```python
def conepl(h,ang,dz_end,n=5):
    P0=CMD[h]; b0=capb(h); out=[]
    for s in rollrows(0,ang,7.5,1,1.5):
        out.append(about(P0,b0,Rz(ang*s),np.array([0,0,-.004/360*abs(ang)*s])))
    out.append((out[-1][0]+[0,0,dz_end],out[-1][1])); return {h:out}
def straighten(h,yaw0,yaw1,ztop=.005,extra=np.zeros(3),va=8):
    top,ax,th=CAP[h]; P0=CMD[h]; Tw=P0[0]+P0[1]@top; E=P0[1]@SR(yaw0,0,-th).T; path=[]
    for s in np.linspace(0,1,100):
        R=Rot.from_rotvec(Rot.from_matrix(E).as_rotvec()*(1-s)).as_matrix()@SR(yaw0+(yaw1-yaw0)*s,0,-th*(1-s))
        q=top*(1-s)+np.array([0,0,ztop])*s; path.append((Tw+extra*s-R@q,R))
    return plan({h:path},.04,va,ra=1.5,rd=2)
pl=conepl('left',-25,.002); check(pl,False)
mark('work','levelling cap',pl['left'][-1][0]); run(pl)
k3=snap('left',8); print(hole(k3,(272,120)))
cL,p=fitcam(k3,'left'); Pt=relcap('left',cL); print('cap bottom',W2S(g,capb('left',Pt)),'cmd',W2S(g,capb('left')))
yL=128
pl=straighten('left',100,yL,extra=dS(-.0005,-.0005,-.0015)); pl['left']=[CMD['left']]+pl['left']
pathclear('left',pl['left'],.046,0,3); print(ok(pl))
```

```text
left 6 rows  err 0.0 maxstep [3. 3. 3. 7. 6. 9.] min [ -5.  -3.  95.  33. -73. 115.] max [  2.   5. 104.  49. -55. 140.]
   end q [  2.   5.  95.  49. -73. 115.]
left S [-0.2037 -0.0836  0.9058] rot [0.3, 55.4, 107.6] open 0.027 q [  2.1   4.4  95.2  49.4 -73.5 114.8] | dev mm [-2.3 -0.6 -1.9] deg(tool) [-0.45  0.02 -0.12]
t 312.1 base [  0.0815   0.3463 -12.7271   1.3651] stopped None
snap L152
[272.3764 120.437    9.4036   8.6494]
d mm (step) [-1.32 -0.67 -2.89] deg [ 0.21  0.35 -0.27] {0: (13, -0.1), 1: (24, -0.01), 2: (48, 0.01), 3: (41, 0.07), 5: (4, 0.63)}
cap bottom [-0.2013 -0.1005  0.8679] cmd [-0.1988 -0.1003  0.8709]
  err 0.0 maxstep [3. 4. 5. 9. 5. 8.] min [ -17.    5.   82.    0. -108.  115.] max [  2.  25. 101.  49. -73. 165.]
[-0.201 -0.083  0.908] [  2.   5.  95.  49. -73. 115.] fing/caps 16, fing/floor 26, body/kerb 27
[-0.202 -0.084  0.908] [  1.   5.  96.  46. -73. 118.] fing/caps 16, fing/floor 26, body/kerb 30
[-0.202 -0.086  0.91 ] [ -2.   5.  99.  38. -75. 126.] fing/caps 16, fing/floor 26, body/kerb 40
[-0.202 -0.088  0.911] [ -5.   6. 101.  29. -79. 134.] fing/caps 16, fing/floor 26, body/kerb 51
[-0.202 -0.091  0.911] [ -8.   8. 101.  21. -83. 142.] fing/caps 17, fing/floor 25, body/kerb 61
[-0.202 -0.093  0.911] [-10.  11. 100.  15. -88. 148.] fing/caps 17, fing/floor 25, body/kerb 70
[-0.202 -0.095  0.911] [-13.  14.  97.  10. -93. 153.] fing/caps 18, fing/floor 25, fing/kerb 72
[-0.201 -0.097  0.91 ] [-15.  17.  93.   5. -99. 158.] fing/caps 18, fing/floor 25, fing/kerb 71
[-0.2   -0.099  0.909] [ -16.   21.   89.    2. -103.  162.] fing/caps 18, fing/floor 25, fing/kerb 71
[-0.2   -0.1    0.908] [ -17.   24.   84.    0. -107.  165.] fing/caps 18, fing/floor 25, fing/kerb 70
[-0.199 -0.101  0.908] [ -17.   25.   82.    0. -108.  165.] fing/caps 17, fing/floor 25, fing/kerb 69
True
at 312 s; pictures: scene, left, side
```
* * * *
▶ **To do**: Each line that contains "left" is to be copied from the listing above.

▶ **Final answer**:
pl=conepl('left',-25,.002); check(pl,False)
mark('work','levelling cap',pl['left'][-1][0]); run(pl)
k3=snap('left',8); print(hole(k3,(272,120)))
cL,p=fitcam(k3,'left'); Pt=relcap('left',cL); print('cap bottom',W2S(g,capb('left',Pt)),'cmd',W2S(g,capb('left')))
pl=straighten('left',100,yL,extra=dS(-.0005,-.0005,-.0015)); pl['left']=[CMD['left']]+pl['left']
pathclear('left',pl['left'],.046,0,3); print(ok(pl))
left 6 rows  err 0.0 maxstep [3. 3. 3. 7. 6. 9.] min [ -5.  -3.  95.  33. -73. 115.] max [  2.   5. 104.  49. -55. 140.]
left S [-0.2037 -0.0836  0.9058] rot [0.3, 55.4, 107.6] open 0.027 q [  2.1   4.4  95.2  49.4 -73.5 114.8] | dev mm [-2.3 -0.6 -1.9] deg(tool) [-0.45  0.02 -0.12]
at 312 s; pictures: scene, left, side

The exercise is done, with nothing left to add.